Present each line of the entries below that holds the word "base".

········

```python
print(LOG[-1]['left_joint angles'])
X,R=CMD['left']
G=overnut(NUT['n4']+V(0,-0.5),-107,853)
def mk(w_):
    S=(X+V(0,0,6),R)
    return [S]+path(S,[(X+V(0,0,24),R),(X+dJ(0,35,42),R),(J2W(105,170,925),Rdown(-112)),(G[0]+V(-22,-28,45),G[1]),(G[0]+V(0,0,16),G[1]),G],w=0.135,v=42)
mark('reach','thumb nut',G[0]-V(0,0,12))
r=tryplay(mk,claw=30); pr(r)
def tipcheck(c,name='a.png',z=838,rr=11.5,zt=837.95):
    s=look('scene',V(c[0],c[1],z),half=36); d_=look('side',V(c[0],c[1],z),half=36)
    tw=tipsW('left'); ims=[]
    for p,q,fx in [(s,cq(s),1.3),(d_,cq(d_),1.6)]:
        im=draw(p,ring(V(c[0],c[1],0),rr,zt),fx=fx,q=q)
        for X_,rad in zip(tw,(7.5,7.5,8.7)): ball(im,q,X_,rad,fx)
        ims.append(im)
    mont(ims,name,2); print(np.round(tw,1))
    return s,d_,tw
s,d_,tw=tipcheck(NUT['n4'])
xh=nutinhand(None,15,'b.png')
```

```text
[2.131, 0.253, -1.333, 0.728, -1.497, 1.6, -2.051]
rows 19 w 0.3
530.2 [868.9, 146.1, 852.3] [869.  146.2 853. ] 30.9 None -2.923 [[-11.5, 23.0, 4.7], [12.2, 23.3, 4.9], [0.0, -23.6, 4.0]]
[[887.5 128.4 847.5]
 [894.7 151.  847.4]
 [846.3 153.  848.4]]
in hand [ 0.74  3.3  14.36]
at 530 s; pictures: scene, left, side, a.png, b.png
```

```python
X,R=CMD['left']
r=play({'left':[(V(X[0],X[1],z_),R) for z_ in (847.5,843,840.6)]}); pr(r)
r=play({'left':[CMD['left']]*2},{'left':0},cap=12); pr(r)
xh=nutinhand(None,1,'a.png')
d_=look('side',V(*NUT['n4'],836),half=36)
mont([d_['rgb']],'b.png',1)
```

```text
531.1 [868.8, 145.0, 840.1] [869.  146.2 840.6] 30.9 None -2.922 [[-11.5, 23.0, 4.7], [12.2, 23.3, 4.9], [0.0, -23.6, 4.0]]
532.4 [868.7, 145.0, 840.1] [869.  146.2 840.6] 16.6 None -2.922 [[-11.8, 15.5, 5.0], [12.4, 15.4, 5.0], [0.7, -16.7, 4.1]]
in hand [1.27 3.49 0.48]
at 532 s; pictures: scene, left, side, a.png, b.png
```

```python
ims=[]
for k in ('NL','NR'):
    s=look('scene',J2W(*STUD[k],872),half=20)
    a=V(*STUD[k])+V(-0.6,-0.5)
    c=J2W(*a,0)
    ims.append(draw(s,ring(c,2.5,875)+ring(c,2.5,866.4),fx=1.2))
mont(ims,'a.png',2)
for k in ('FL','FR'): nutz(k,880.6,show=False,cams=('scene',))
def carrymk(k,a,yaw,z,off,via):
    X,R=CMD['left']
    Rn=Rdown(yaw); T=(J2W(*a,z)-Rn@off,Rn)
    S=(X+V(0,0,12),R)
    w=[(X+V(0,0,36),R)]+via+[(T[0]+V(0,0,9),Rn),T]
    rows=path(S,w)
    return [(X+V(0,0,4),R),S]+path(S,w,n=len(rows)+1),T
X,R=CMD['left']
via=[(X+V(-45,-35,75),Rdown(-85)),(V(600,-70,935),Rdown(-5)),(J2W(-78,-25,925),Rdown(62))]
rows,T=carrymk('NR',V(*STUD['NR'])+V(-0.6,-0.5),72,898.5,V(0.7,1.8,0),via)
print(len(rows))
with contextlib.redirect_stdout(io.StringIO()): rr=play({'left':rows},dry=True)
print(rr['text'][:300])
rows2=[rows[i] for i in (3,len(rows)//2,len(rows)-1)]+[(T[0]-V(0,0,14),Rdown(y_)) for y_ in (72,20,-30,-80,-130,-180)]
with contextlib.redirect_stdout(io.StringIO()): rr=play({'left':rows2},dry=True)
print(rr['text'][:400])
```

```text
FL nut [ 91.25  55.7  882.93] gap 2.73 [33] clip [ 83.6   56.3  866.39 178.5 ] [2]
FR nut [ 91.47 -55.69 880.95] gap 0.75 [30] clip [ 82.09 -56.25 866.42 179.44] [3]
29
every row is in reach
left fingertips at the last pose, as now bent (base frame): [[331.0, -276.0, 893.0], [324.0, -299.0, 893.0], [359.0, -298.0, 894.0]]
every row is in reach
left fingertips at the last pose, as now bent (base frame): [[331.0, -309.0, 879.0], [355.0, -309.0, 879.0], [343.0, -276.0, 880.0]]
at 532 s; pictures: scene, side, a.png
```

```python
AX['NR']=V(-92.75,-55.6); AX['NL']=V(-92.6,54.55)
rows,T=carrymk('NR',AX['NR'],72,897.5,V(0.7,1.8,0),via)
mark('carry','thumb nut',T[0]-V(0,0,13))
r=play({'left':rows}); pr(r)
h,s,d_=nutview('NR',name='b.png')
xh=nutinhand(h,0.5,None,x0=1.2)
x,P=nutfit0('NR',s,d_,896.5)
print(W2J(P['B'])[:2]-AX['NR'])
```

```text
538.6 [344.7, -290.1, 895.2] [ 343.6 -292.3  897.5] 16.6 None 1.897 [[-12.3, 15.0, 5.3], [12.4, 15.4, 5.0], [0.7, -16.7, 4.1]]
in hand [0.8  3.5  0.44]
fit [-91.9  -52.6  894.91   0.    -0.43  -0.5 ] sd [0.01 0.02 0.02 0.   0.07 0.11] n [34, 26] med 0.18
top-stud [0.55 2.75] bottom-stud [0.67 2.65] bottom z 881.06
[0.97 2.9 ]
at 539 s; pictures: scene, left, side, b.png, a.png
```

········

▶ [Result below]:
left fingertips at the last pose, as now bent (base frame): [[331.0, -276.0, 893.0], [324.0, -299.0, 893.0], [359.0, -298.0, 894.0]]
left fingertips at the last pose, as now bent (base frame): [[331.0, -309.0, 879.0], [355.0, -309.0, 879.0], [343.0, -276.0, 880.0]]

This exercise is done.